Hingga tiba-tiba saja, ketika baru saja Lharu menyembuhkan Tuan Muda Shira dari lukanya, arwah itu tiba-tiba menghilang. Awalnya saya juga gak menyadarinya. Tapi Lharu memastikan, Tuan Muda Shira menyerap arwah itu, sehingga sekarang levelnya berada di level 8.
Nyonya pasti tau, tanpa ramuan mahal yang dulu Lharu berikan kepada Tuan Jhuro, dan kemudian diberikan kepada Tuan Muda Shira, gak ada cara lain untuknya menaikkan level, bukan?
Saya gak pernah membocorkan caranya. Saya tau Nyonya gak mau Tuan Muda Shira terlibat masalah, menginginkannya hidup normal dan berkeluarga. Bahkan ketika Tuan Jhuro memintanya pun saya gak pernah mengatakan rahasia tentang kaum langit menaikkan level mereka kepada Tuan Muda Shira.

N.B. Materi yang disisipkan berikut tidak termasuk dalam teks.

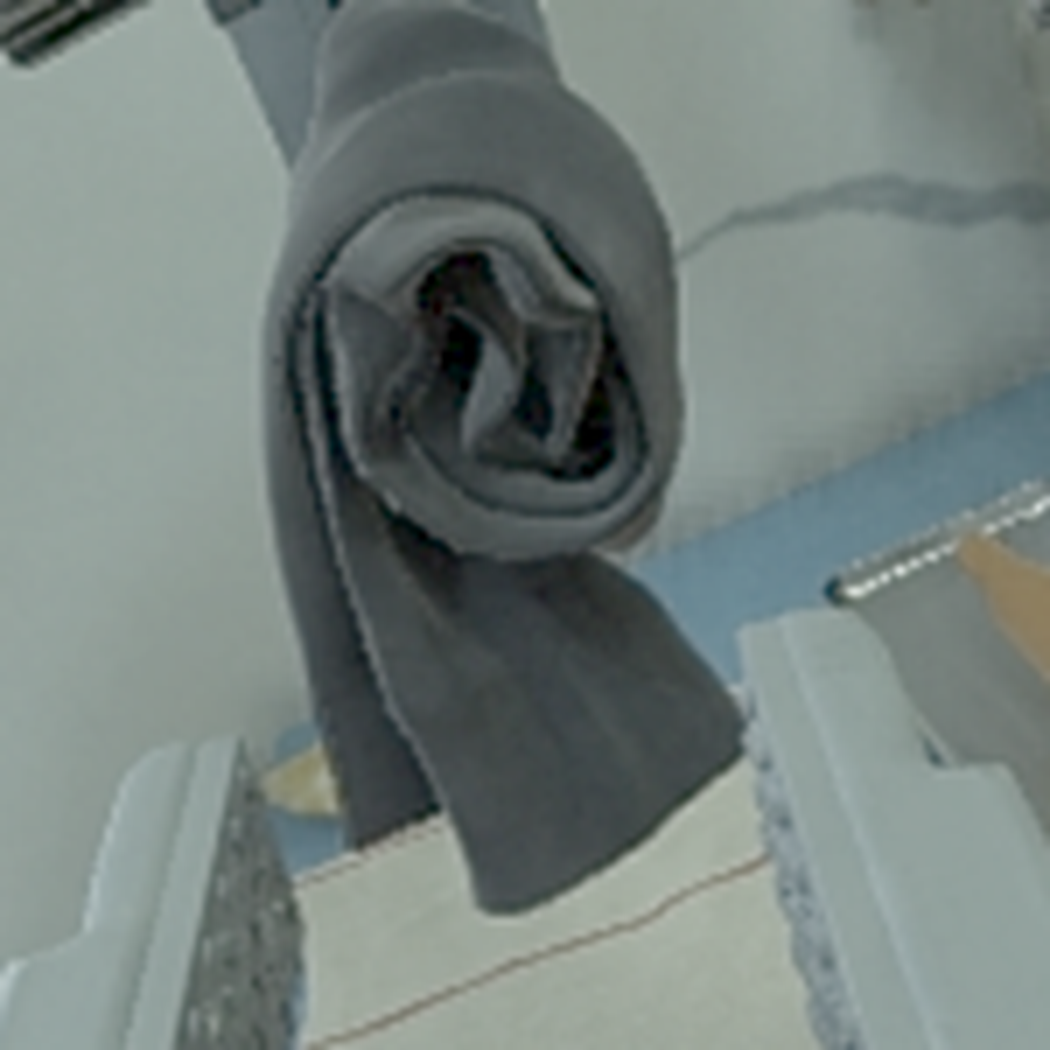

Dan sekarang datang seseorang misterius yang tiba-tiba mengetahui rahasia kalau Tuan Muda Shira memiliki darah kaum langit, dan memberi tahu caranya menyerap kekuatan arwah untuk menaikkan level Tuan Muda... terlebih lagi, arwah yang diserap adalah hewan buas yang bahkan kaum langit biasa gak mampu untuk melakukannya.
Saya memang khawatir bila orang itu tahu tentang identitas Nyonya. Satu kata saja bila dia menyebarkan rumor, Clan Nyonya bisa-bisa terlibat masalah yang sangat besar. Saya gak mau melihat itu terjadi. Jadi saya berjanji akan mengawasi orang itu dan mengungkap identitasnya bila dia menghubungi Tuan Muda lagi. Saya kira dia juga arwah seperti Arwah Baik Hati. Karena saya gak pernah orang lain dekat dengan Tuan Muda kecuali orang-orang yang gak asing saja.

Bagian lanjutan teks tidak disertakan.